Imagine you are holding a ball on the terrace of your building. You can see the ball drop when you let go of the ball. It is the gravitational force acting on the ball that makes the ball drop. But where did the ball get the energy from? Did you feed the ball? Is there any energy transformation? Read on to understand how Conservation of Mechanical Energy works in such scenarios.
Principle of conservation of mechanical energy
Let's first understand what mechanical energy is.
Mechanical energy is the sum of a system's kinetic and potential energy that can be used to do useful work.
Energy exists in many forms; however, all energy can be classified as either kinetic or potential energy. The conservation of mechanical energy is based on the principle of the law of conservation of energy. According to the law of conservation of energy, energy cannot be created or destroyed; it can only be converted from one form to another.

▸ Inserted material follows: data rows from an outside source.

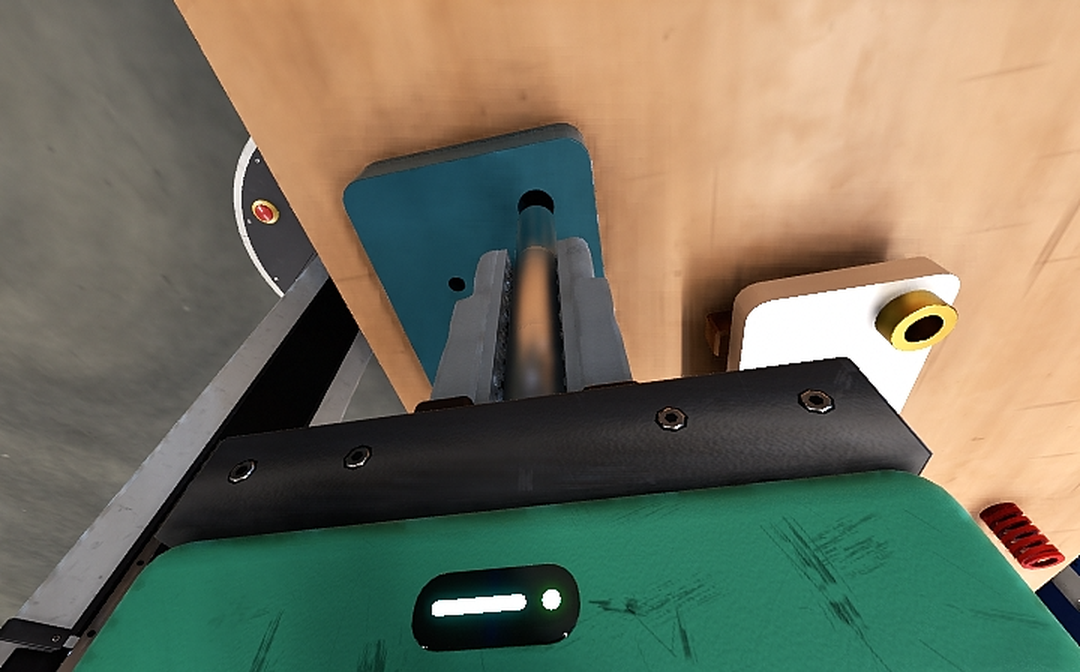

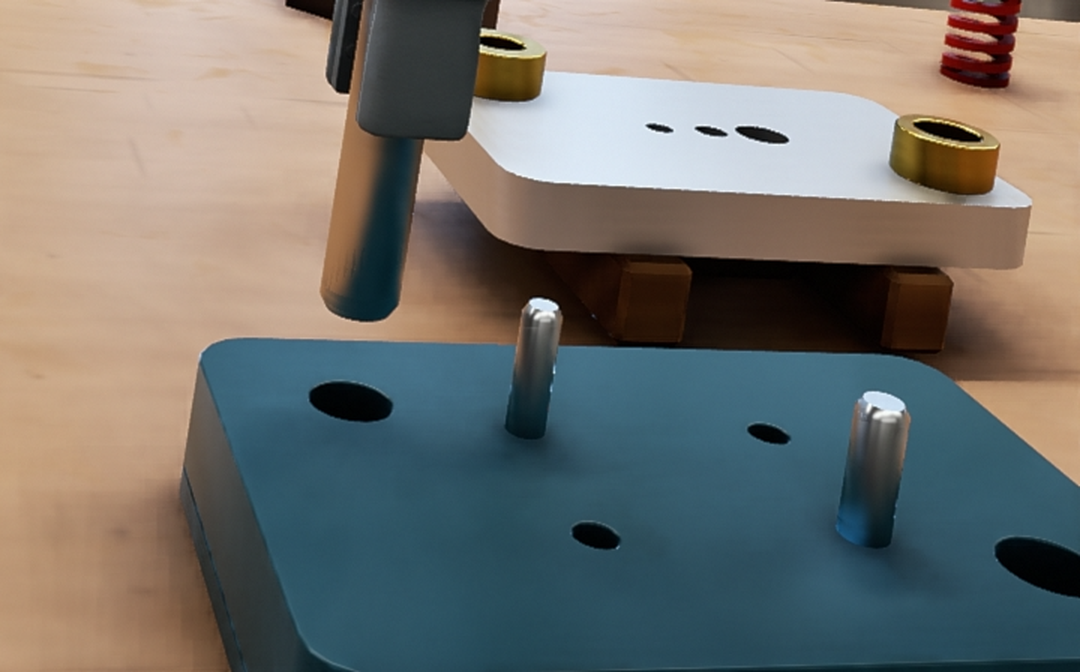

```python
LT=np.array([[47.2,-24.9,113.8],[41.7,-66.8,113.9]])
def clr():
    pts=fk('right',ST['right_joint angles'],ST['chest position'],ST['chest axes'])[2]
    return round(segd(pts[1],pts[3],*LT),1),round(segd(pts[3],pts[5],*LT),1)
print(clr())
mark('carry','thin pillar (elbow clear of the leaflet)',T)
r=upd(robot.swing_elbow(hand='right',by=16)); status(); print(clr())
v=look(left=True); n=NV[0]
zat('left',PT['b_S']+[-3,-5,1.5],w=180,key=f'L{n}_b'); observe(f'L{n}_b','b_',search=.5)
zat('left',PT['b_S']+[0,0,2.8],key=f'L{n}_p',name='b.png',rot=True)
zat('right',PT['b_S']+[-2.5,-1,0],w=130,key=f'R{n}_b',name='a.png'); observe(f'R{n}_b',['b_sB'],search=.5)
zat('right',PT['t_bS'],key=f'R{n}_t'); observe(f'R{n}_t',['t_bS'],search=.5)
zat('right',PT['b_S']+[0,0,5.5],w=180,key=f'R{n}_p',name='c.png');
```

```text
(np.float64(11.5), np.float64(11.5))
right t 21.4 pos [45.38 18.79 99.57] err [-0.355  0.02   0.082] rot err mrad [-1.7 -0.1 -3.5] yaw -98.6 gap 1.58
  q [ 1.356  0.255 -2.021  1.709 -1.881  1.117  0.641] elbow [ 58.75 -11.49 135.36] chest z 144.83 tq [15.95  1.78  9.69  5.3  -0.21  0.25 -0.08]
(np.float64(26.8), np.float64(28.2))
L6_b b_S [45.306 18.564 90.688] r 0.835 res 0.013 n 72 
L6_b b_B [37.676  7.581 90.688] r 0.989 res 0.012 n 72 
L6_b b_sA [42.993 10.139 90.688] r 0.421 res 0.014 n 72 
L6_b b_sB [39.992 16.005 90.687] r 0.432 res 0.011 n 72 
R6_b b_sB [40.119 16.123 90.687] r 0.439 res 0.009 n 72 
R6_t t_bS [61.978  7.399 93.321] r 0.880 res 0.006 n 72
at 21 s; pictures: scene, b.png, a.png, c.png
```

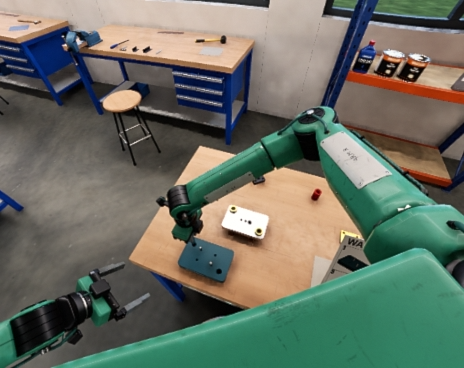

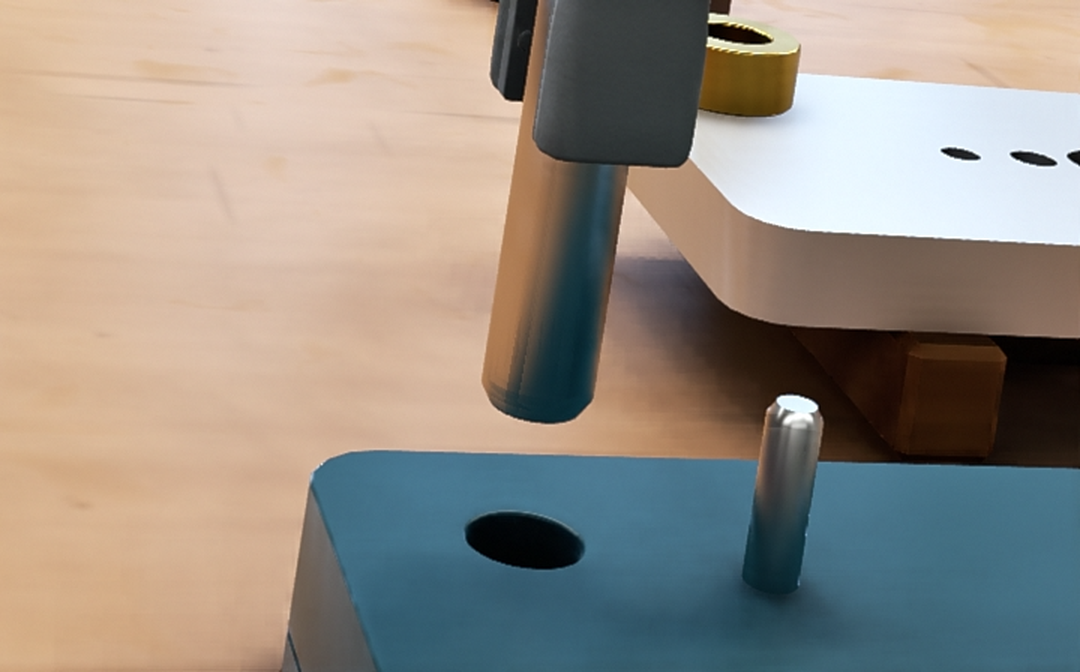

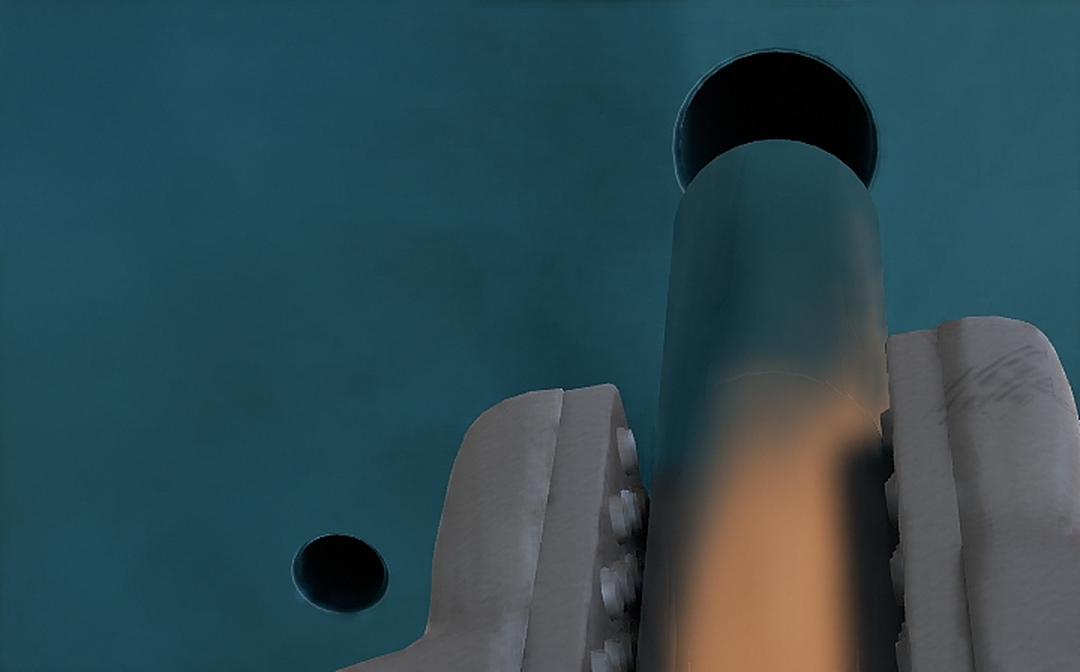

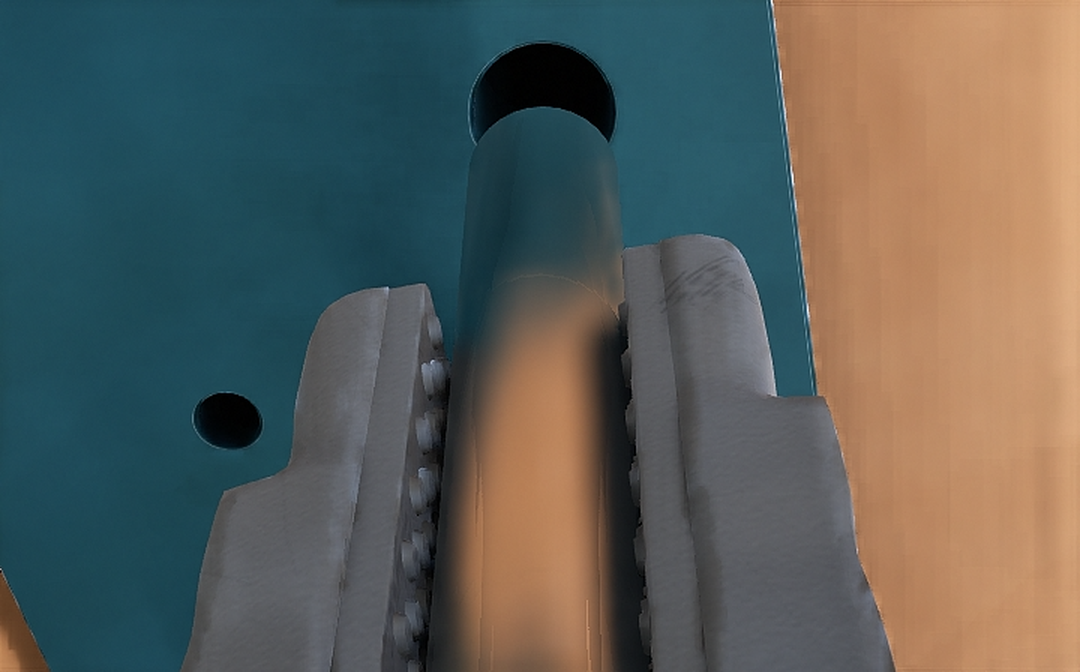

Let's look at an example to find the mechanical energy of a system.
A pilot of an aeroplane fires a shot weighing \(0.1\, \mathrm{kg}\) with a velocity of \(300\, \mathrm{m\, s^{-2}}\). Calculate the mechanical energy of the shot when it is at the height of \(700 \, \mathrm{m}\) above the ground.
Solution:
From the statement of the problem you know: \(m=0.1\, \mathrm{kg}\); \(v=300\, \mathrm{m\,s^{-1}}\); \(h=700\, \mathrm{m}\); and \(g=9.8\, \mathrm{m\,s^{-2}}\).
You want to calculate the mechanical energy, which is the sum of kinetic and potential energies. So
\[\begin{align} \text{Mechanical energy} &= \frac{1}{2}mv^2 + mgh \\ &= \frac{1}{2} (0.1\,\mathrm{kg} )(300 \, \mathrm{m\,s^{-1}} )^2+(0.1\,\mathrm{kg} ) (9.8\, \mathrm{m\,s^{-2}})(700\, \mathrm{m} )\\ &=4500\, \mathrm{J} +686\, \mathrm{J} \\ &=5186\, \mathrm{J}. \end{align} \]
Law of conservation of mechanical energy
Let's go back to example at the start, where you have dropped the ball from the terrace of your building.
Before you drop the ball, the ball is not in motion. So, the kinetic energy of the ball is zero. It has only the gravitational potential energy due to height.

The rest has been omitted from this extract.